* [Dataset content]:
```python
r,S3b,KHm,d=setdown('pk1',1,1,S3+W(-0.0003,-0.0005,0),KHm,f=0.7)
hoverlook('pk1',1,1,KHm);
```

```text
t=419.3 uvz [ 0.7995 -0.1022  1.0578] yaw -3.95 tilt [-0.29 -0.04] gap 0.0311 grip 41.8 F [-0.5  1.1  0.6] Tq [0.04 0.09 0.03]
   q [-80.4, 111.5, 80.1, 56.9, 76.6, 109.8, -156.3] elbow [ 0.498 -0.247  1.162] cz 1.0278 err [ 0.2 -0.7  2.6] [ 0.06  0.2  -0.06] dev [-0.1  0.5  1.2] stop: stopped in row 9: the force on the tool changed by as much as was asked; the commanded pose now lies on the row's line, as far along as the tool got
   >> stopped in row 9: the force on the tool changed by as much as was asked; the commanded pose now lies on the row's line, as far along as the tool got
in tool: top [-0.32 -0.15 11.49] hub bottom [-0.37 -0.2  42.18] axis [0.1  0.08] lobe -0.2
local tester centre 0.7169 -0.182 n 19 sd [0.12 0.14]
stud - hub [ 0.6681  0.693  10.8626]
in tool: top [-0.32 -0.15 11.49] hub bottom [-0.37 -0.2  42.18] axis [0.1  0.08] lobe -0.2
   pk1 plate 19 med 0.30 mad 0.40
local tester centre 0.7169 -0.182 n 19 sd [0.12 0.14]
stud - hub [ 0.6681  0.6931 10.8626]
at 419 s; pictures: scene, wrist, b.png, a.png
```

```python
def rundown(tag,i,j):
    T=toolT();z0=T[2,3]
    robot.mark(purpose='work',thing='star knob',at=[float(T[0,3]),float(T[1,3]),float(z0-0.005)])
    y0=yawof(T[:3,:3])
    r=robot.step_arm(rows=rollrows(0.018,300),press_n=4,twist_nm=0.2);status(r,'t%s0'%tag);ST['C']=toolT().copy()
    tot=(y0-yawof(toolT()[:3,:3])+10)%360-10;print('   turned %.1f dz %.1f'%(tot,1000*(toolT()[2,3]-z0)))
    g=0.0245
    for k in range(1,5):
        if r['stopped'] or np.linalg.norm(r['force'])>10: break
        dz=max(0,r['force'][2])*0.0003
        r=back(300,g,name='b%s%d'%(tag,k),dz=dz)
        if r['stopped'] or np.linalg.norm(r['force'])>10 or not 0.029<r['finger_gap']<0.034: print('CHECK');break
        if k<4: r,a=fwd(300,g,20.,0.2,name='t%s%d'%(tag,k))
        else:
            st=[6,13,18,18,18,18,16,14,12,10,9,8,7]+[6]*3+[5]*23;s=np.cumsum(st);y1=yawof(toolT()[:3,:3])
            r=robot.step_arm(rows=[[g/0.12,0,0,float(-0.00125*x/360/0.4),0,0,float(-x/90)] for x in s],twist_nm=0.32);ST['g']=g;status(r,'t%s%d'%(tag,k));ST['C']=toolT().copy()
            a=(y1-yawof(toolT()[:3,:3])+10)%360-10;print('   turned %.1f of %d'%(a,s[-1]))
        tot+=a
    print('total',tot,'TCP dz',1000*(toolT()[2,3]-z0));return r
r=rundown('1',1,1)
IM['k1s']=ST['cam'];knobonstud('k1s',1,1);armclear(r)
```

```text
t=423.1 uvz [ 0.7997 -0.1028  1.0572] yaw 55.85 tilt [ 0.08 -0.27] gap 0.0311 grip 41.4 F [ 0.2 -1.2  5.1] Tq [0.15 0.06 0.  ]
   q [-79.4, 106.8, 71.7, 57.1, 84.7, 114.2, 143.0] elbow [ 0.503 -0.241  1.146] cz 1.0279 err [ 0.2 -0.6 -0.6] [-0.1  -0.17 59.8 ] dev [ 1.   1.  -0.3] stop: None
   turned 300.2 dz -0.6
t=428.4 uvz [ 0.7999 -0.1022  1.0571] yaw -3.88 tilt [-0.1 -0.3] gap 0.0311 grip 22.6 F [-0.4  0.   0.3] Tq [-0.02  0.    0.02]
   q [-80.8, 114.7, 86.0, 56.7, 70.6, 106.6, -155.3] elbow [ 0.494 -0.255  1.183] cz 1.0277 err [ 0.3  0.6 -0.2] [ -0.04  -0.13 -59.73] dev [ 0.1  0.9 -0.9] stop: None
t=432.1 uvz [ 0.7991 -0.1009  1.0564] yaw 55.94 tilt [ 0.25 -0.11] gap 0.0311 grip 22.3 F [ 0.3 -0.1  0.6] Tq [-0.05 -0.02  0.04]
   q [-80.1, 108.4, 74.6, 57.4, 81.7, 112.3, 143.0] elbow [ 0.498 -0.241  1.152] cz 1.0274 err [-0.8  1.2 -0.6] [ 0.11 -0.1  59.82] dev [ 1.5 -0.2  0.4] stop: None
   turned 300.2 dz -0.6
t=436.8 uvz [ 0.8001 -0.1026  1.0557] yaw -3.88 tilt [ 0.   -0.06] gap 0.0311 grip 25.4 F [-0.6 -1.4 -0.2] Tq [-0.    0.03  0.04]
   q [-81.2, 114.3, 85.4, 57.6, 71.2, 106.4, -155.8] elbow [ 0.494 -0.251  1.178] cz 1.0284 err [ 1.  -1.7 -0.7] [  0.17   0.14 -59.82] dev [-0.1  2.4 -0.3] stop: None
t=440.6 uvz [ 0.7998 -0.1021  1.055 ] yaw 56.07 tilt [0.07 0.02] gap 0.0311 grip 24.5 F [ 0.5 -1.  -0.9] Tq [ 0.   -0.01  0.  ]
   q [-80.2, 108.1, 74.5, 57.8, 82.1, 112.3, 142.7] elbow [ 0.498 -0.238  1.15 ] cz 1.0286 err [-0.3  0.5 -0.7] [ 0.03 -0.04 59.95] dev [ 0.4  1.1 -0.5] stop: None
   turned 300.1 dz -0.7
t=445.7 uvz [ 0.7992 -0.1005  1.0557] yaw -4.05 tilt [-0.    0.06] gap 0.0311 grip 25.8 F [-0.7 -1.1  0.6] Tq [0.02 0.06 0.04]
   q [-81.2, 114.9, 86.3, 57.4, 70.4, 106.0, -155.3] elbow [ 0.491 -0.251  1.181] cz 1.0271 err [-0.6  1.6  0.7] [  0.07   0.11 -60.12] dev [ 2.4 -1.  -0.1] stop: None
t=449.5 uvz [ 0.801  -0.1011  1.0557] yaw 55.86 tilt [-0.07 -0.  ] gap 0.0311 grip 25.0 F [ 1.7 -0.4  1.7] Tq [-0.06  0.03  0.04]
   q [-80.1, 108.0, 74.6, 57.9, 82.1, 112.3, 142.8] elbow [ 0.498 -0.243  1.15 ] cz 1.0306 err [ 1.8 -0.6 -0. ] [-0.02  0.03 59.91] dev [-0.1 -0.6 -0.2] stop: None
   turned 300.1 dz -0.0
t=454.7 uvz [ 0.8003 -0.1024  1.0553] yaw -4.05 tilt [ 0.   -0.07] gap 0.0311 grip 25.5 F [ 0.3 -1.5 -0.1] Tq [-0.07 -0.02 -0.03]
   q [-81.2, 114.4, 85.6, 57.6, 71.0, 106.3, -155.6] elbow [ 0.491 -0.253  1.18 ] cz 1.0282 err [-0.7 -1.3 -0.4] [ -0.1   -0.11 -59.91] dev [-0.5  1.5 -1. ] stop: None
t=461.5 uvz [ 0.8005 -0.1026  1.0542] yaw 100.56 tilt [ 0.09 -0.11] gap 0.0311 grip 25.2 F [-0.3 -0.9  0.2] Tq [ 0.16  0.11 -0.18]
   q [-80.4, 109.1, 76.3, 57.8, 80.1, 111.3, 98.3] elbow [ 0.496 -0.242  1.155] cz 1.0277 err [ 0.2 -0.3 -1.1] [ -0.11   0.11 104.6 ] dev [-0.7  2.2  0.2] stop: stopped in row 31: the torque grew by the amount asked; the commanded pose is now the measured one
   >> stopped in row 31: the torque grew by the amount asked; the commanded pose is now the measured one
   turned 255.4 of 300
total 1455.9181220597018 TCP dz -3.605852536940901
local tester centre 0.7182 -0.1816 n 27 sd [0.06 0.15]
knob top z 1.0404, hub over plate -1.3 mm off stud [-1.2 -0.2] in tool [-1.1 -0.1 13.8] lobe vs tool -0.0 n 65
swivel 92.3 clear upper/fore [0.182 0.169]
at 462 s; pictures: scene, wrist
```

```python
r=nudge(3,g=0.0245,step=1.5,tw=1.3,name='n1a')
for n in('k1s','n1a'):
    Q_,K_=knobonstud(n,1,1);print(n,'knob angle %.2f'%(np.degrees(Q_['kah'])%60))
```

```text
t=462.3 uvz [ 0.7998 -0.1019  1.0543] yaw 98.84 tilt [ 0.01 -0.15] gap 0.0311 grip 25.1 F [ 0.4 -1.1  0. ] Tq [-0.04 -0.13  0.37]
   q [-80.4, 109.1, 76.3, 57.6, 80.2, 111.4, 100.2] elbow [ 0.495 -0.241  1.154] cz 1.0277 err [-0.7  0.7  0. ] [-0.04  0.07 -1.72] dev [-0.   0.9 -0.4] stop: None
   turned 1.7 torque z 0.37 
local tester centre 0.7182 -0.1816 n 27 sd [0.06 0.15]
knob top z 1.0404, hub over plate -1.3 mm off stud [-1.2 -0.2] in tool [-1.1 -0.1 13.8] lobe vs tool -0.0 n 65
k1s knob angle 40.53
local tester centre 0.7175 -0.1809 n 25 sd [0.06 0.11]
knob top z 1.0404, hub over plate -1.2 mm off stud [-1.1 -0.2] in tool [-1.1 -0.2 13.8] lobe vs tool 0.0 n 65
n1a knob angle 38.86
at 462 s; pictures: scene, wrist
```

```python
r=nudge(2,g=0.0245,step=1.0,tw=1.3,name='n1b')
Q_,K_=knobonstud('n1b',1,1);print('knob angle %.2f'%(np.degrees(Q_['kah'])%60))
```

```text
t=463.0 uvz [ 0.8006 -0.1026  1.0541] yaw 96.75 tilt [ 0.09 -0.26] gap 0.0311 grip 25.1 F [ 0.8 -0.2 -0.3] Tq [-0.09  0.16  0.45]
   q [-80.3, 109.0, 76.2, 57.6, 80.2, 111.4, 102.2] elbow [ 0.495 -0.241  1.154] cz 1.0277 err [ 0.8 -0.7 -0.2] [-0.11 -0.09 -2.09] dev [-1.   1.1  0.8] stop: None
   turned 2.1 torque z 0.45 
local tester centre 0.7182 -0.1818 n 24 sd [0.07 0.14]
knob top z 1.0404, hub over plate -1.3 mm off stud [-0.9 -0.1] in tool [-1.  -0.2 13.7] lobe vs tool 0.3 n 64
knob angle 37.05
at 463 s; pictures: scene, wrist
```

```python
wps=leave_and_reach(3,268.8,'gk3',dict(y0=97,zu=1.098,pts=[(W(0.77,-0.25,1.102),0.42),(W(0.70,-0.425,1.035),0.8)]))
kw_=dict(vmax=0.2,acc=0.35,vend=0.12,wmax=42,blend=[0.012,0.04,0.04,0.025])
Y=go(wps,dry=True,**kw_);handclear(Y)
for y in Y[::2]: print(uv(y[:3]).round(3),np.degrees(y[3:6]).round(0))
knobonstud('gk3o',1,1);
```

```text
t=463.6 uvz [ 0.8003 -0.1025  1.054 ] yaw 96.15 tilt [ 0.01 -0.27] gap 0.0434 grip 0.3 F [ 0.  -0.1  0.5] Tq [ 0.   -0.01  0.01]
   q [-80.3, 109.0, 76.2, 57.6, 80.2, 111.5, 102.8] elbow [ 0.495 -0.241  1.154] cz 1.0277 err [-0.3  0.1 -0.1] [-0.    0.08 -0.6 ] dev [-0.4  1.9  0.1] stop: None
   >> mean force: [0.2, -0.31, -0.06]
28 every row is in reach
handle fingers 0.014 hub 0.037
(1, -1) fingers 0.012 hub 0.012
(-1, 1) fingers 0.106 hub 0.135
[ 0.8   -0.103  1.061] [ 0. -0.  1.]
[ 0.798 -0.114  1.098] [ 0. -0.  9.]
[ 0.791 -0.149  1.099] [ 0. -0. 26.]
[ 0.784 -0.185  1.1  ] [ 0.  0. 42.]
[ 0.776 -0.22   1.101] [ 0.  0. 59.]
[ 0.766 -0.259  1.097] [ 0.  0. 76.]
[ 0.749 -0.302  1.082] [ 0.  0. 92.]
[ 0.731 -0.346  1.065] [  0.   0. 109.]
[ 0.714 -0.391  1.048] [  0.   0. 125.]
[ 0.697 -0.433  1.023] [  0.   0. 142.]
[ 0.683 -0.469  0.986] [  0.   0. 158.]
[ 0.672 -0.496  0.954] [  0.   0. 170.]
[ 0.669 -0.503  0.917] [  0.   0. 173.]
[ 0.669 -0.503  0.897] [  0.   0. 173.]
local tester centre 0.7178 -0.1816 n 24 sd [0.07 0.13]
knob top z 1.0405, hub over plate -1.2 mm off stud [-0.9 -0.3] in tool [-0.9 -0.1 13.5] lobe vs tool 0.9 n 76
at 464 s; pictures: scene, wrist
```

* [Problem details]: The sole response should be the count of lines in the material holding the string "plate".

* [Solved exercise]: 6